Su cabello castaño está alborotado y sus ojos canela brillan por el miedo. Mi padre, por su parte, apoya su mano enorme en su hombro, sin decir nada más. A diferencia de ella que es esbelta y delicada, él es un poco más robusto, alto y fuerte, propio de su trabajo en el campo. Tiene cabello oscuro y ojos color miel, y a pesar de estar en sus cuarentas, se ven muy bien. Mucha gente dice que me parezco mucho a él, pero creo que soy una mezcla de ambos, por suerte. La enfermera nos mira a todos y en sus ojos se lee el temor por lo que tiene que decir.
—Acompáñenme, por favor —pide, saliendo de su cubículo.
La seguimos con el corazón en un hilo hasta el final del pasillo y cuando lo veo en la camilla, entubado, la cabeza vendada y respirando a través de una máquina, me temo lo peor. Mi madre deja escapar un sollozo al verlo y se aferra a mi padre, incapaz de contener la sorpresa y el dolor. Lo siguiente pasa a una velocidad vertiginosa. Un doctor con una bata blanca nos aborda explicándonos en términos demasiado rebuscados una verdad demasiado dolorosa: ha tenido un accidente y ha salido disparado por el cristal delantero. Todos los golpes los ha recibido en la cabeza y el cuadro es devastador: muerte cerebral.

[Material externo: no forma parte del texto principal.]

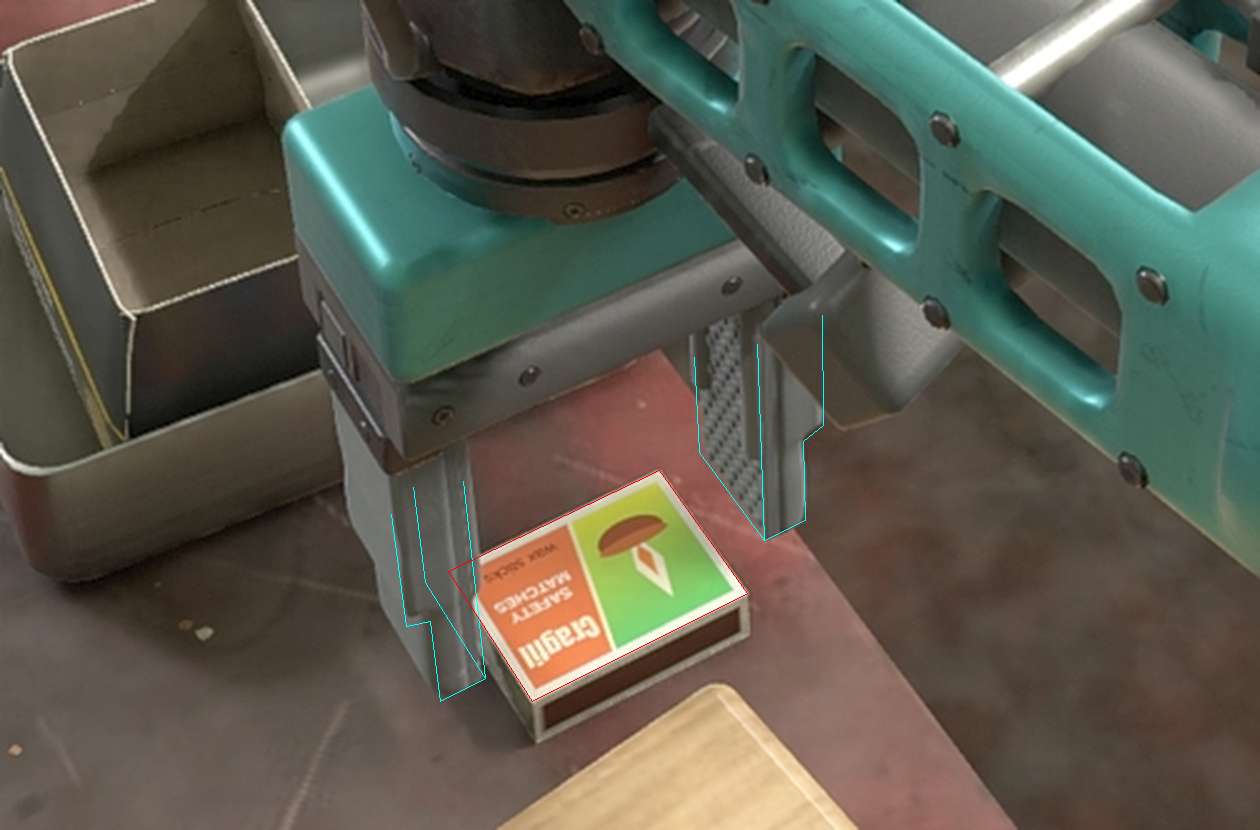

Nos quedamos en shock ante la bomba que nos ha explotado en las narices y pronto, el llanto comienza a aflorar de mis ojos sin poderlo contener. Mi hermano mayor, mi protector, mi mejor amigo ya no está. El hombre que yace en la cama no tiene vida y es lo más doloroso que he experimentado.
—¡Debe haber algo que puedan hacer! —grita mi mamá, histérica. —¡Tienen que salvar a mi bebé! ¡Es mi bebé! —Solloza con desesperación, pero el doctor niega una vez más. —¡Patrick, diles que tienen que hacer algo! —le pide, golpeando el pecho de su esposo y este la abraza, tan agobiado o más que ella.
—Lo siento mucho, pero ya no hay nada qué hacer. Les dejaré un momento y cuando estén listos, procederemos a desconectarle —informa el doctor.
Sin más, se marcha y mi madre se desmorona en los brazos de mi padre. Los tres nos quedamos viendo a mi hermano, o a lo que queda de él, a través de la pared de cristal, sin terminar de entender cómo la vida de un chico tan joven como él pudo acabar tan pronto. Un silencio se planta entre nosotros y ninguno se atreve a pronunciar en voz alto la realidad devastadora que nos ha tocado. Me seco las lágrimas con las mangas de mi suéter, sollozando amargamente y de pronto me doy cuenta de que mi vida como la conocía ha terminado. Con la partida de Sammy, el rancho OakDale ya no es lugar para mí.